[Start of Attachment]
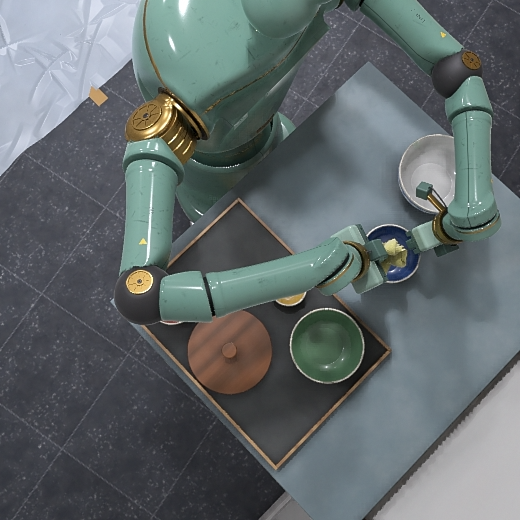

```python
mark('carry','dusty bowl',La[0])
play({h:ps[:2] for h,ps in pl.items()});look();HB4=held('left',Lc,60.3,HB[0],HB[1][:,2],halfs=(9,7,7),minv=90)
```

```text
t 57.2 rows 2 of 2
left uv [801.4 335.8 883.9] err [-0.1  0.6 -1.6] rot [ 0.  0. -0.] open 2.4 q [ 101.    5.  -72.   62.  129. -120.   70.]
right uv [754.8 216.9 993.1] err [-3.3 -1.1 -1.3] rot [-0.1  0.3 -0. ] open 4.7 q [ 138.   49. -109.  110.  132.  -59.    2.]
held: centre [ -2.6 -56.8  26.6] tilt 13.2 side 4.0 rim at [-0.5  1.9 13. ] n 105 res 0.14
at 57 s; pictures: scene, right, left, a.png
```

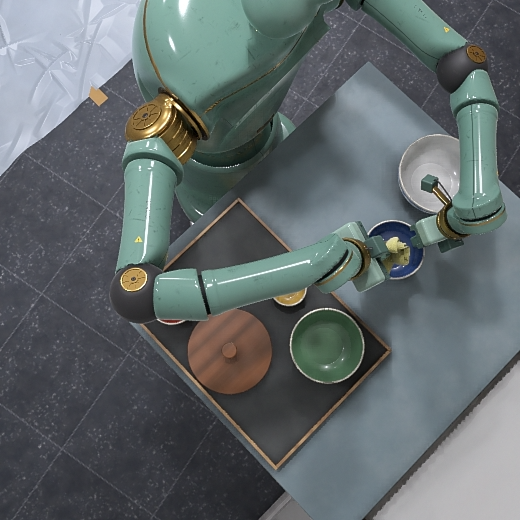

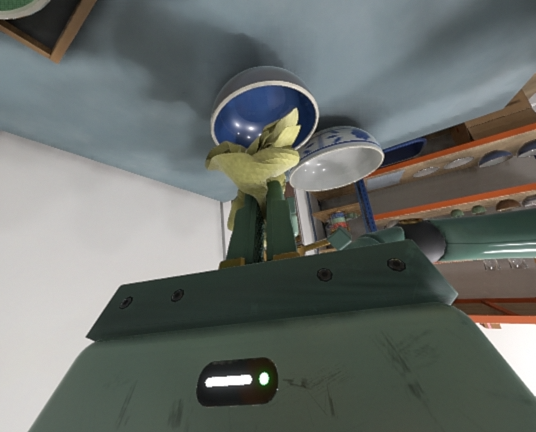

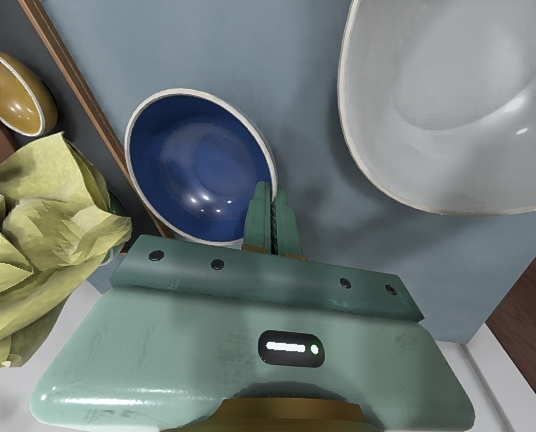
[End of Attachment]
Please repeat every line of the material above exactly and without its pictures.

```python
mark('carry','dusty bowl',La[0])
play({h:ps[:2] for h,ps in pl.items()});look();HB4=held('left',Lc,60.3,HB[0],HB[1][:,2],halfs=(9,7,7),minv=90)
```

```text
t 57.2 rows 2 of 2
left uv [801.4 335.8 883.9] err [-0.1  0.6 -1.6] rot [ 0.  0. -0.] open 2.4 q [ 101.    5.  -72.   62.  129. -120.   70.]
right uv [754.8 216.9 993.1] err [-3.3 -1.1 -1.3] rot [-0.1  0.3 -0. ] open 4.7 q [ 138.   49. -109.  110.  132.  -59.    2.]
held: centre [ -2.6 -56.8  26.6] tilt 13.2 side 4.0 rim at [-0.5  1.9 13. ] n 105 res 0.14
at 57 s; pictures: scene, right, left, a.png
```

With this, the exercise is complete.